Your legislators need to hear from you that they should join this struggle instead of looking the other way.
/By Glynis Kazanjian <> Maryland Matters/ Following setbacks in the 2019 legislative session, Maryland lawmakers went back to work this week to recraft legislation to provide greater transparency in the investigative process when complaints are made against law enforcement officers.
Under current state law, files related to officer-involved investigations are considered personnel records and are shielded from Public Information Act requests – even for the families of victims.
“We are trying to find a middle ground, and it is incredibly challenging,” House Judiciary Committee Chairman Luke V. Clippinger (D-Baltimore City) said Tuesday [Oct. 8] at a work group session attended by representatives from the Maryland Fraternal Order of Police and the Maryland Chiefs of Police and Sheriffs associations.
A slew of police-transparency bills related to officer-involved investigations were introduced by members of the Maryland General Assembly during the 90-day legislative session, which began in mid-January, but none made it into law.
Two of the bills related to officer-involved death investigations in Caroline and Montgomery counties in 2018, where officers had been cleared of wrongdoing but the victims’ families were kept in the dark during the investigative process.
In one of the cases, Gov. Lawrence J. Hogan Jr. (R) became involved so the parents of Anton Black, 19, could learn how their son died more than four months earlier.
Anton’s Law, sponsored by Del. Gabriel Acevero (D-Montgomery), would provide a complainant with a copy of the police investigative file and any prior complaints the officer received at the conclusion of the investigation.
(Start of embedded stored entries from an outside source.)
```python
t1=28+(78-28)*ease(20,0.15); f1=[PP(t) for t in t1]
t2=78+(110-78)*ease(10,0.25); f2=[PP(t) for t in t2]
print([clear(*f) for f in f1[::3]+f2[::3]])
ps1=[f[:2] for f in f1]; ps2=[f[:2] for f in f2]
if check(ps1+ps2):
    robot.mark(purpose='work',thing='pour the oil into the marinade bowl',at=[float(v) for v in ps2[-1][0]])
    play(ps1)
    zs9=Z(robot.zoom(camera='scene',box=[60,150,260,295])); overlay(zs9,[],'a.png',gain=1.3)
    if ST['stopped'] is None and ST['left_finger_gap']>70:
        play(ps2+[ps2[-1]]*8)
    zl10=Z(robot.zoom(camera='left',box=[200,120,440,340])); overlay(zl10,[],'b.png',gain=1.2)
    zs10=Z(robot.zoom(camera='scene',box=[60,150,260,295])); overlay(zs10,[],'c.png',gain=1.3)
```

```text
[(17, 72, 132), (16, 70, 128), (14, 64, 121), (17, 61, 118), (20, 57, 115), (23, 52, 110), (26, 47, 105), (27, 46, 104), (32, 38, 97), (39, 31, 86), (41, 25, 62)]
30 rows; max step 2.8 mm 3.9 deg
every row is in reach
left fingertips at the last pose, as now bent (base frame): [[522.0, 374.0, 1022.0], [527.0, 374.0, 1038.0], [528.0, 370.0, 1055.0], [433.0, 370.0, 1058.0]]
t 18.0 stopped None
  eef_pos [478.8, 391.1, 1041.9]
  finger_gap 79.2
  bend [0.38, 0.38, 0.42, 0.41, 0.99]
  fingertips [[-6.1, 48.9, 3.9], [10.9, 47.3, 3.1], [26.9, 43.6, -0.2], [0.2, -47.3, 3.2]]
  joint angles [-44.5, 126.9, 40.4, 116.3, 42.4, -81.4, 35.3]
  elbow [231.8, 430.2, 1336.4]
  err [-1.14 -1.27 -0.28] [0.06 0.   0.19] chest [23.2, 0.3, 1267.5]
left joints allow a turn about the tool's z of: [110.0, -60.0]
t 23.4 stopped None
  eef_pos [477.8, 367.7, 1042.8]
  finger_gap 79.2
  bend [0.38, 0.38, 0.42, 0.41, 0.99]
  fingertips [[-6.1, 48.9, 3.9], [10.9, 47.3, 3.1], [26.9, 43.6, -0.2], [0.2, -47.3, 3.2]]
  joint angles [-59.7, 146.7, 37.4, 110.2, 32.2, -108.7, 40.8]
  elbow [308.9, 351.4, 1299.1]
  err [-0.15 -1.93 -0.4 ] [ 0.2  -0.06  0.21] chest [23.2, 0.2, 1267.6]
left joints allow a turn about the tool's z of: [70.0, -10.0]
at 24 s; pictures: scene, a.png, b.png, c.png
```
Another bill, sponsored by Del. Erek Barron (D-Prince George’s), would have allowed for any records associated with public employee complaints of misconduct, including investigative, hearing and disciplinary files, to not be deemed personnel files and subject to mandatory denials under the Maryland Public Information Act.
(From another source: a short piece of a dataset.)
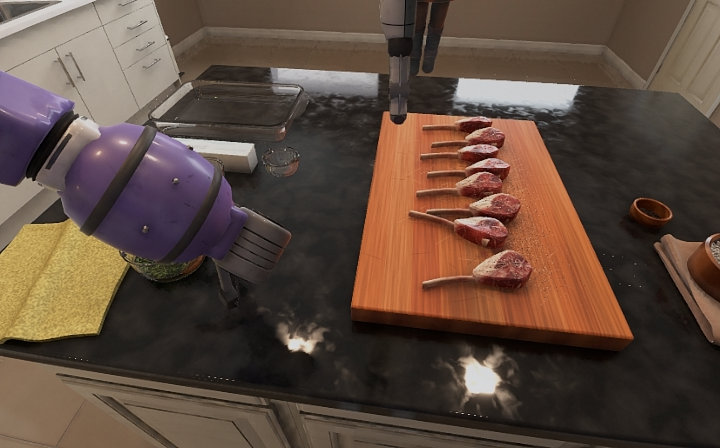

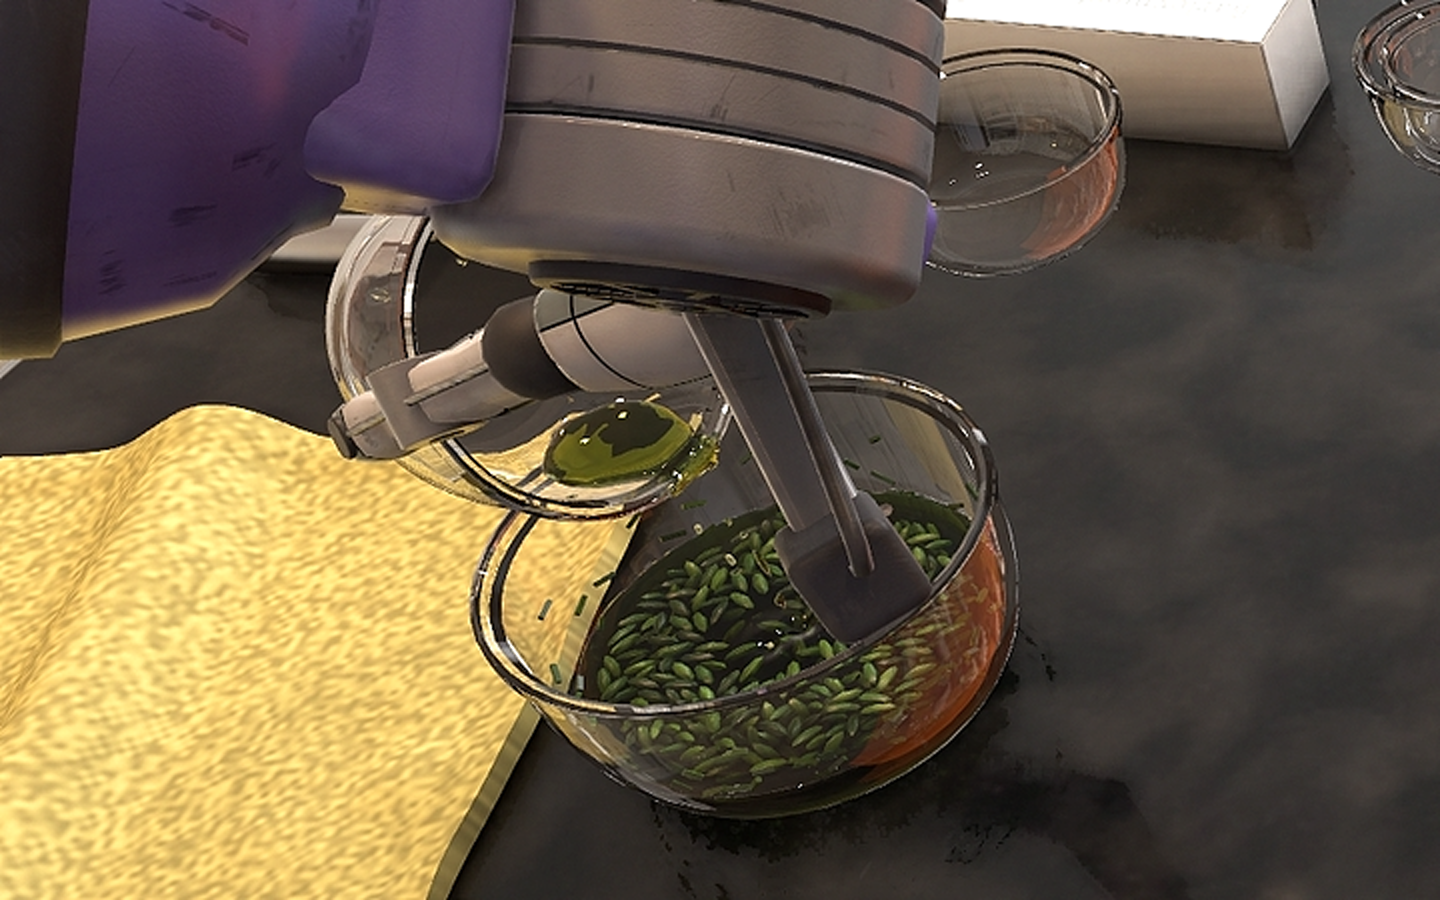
Barron’s bill, which was introduced for the third year in a row, relates to a police-conduct case involving a woman who overheard a police officer on the telephone calling her the “N” word. After filing a complaint and eventually being informed the officer had been disciplined, the woman sought more information from the police investigative files to learn details about the investigation and disciplinary proceedings, but she was denied the information.
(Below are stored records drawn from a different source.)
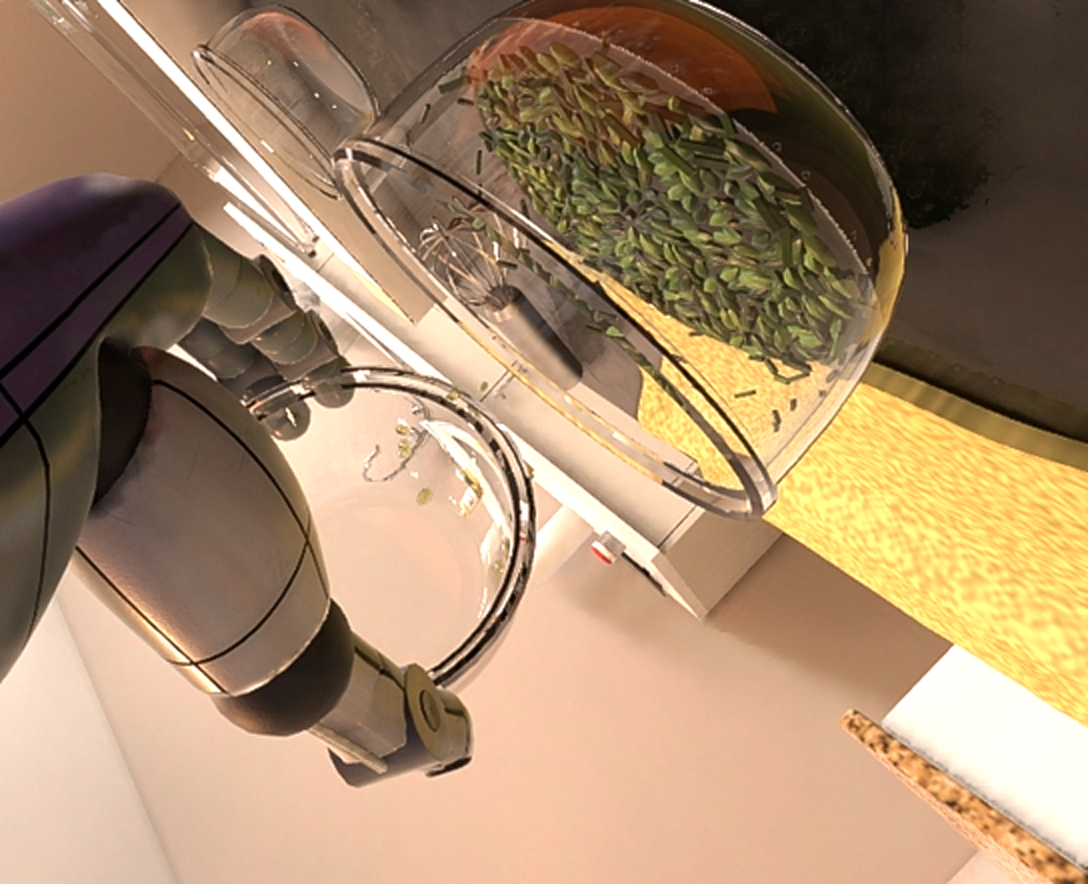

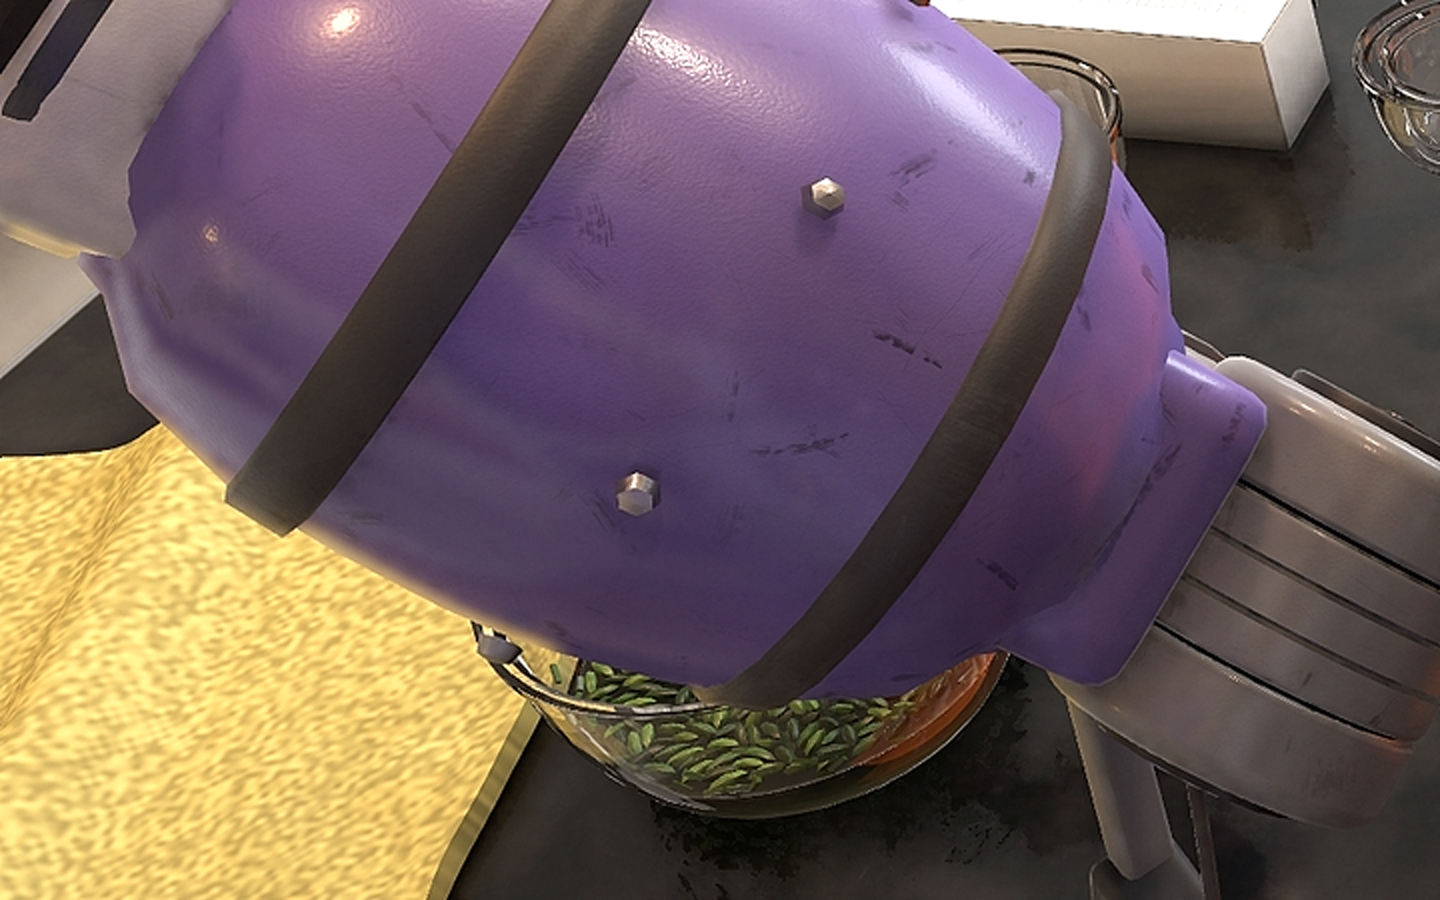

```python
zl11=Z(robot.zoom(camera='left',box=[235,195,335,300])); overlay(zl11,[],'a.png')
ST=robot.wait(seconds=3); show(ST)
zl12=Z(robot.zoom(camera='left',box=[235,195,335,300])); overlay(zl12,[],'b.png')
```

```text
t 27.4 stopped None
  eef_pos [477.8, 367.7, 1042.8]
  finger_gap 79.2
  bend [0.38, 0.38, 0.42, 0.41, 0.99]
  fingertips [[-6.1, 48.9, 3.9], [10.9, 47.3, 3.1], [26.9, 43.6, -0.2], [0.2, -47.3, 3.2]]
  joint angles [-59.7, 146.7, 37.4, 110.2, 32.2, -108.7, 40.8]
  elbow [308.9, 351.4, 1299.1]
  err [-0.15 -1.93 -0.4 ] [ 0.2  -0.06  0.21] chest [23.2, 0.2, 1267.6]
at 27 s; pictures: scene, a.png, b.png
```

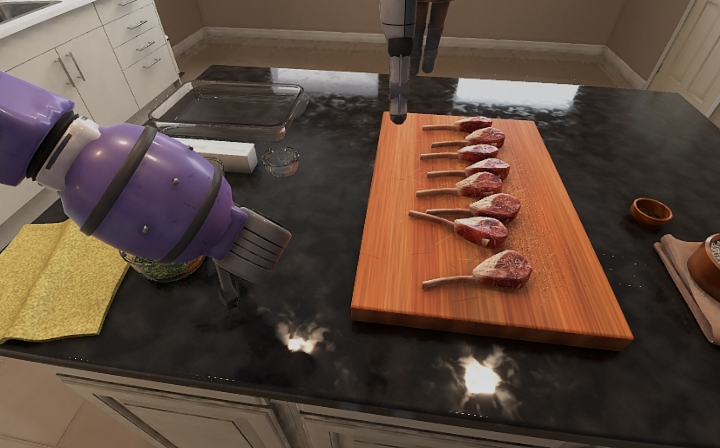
Clippinger’s bill would have provided for all police trial board hearings that are open to the public: advance notice of the hearing, an agenda, an audio recording of the hearing through a public information act request, and the findings of the hearing after final action is taken by the head of a law enforcement agency. The bill would also provide a “finding of facts,” a list of sustained charges and disciplinary action taken for an officer involved in a death investigation involving use of excessive force or violation of constitutional rights.
Clippinger’s bill, Law Enforcement Officers – Public Information, progressed the farthest in 2019, passing in the House 117-21, but it died after a hearing in the Senate Judicial Proceedings Committee. The other bills never made it out of committee.
John Fitzgerald, first vice president of the Maryland Chiefs of Police Inc., said the police community is sympathetic to those seeking information during the investigative process, but the investigative process is long and formal.
“When bad things happen in our communities, we really need to get in front of that,” Fitzgerald said. “We also need to talk to families…talk to them as much as we can.., but we can’t divulge too much to ruin the investigation.”
Fitzgerald said a criminal investigation of the officer is conducted, then once that’s concluded, an internal administrative review begins. The process, he says, takes months.
Police are also uneasy about giving out too much personal information about a police officer that could later be found in investigative files.
Del. Vanessa Atterbeary (D-Howard), the vice chairwoman of the Judiciary Committee, said developing community trust is important, but law enforcement officers must be included.
“There’s an important balancing act,” Atterbeary said. “If something is put up on social media it will go viral and that officer will be condemned and so will their family.”
Lawmakers said they were interested in learning best practices around the country.
Clippinger said he is hopeful the work done in the last legislative session will get the group closer to passing legislation in 2020.
“We were trying to merge a lot of different ideas together,” Clippinger said. “What I came to at the end of last [session] was we really need to take a look at the larger issue – and you saw this today – you have a lot of people still trying to get the outlines of how the structure works, where the pressure points are in the system, and trying to figure out how we can best be responsive to the concerns for transparency while at the same time navigating a challenging personnel process within the police department.”
Clippinger said he will plan the next work group meeting for November to continue the discussions.